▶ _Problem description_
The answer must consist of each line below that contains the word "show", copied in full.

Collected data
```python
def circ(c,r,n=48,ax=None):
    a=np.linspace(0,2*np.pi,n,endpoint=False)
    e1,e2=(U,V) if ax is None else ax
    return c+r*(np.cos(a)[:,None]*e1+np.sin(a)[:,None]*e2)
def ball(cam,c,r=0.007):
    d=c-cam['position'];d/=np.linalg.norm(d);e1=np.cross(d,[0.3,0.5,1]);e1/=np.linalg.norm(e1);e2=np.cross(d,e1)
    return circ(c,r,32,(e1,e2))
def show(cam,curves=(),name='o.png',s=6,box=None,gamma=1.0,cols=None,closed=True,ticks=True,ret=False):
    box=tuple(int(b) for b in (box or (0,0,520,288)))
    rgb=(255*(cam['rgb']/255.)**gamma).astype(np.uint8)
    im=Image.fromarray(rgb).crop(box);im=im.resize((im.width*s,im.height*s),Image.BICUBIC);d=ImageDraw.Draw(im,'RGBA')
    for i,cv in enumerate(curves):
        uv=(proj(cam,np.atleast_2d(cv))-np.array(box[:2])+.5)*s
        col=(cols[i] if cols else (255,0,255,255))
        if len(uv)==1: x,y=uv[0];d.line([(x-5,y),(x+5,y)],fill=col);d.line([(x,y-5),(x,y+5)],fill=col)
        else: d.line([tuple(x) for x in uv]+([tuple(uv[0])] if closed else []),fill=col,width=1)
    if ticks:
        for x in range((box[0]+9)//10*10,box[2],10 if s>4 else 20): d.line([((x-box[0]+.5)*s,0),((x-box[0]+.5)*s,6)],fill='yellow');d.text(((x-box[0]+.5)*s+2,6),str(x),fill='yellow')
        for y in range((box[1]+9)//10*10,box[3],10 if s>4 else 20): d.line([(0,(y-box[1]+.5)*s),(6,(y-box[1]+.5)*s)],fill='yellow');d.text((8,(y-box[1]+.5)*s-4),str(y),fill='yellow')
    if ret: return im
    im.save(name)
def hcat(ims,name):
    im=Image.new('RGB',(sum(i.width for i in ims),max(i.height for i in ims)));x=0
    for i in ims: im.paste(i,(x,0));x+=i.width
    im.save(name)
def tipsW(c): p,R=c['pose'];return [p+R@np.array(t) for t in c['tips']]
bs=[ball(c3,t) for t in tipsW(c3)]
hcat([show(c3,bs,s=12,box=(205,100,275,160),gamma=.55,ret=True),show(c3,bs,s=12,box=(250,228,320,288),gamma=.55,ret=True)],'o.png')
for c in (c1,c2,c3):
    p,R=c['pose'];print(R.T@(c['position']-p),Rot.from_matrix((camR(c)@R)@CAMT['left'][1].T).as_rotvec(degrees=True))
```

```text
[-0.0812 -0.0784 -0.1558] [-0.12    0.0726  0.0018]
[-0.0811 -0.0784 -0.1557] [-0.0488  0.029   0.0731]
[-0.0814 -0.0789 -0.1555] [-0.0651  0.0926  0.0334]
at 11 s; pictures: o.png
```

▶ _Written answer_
def show(cam,curves=(),name='o.png',s=6,box=None,gamma=1.0,cols=None,closed=True,ticks=True,ret=False):
hcat([show(c3,bs,s=12,box=(205,100,275,160),gamma=.55,ret=True),show(c3,bs,s=12,box=(250,228,320,288),gamma=.55,ret=True)],'o.png')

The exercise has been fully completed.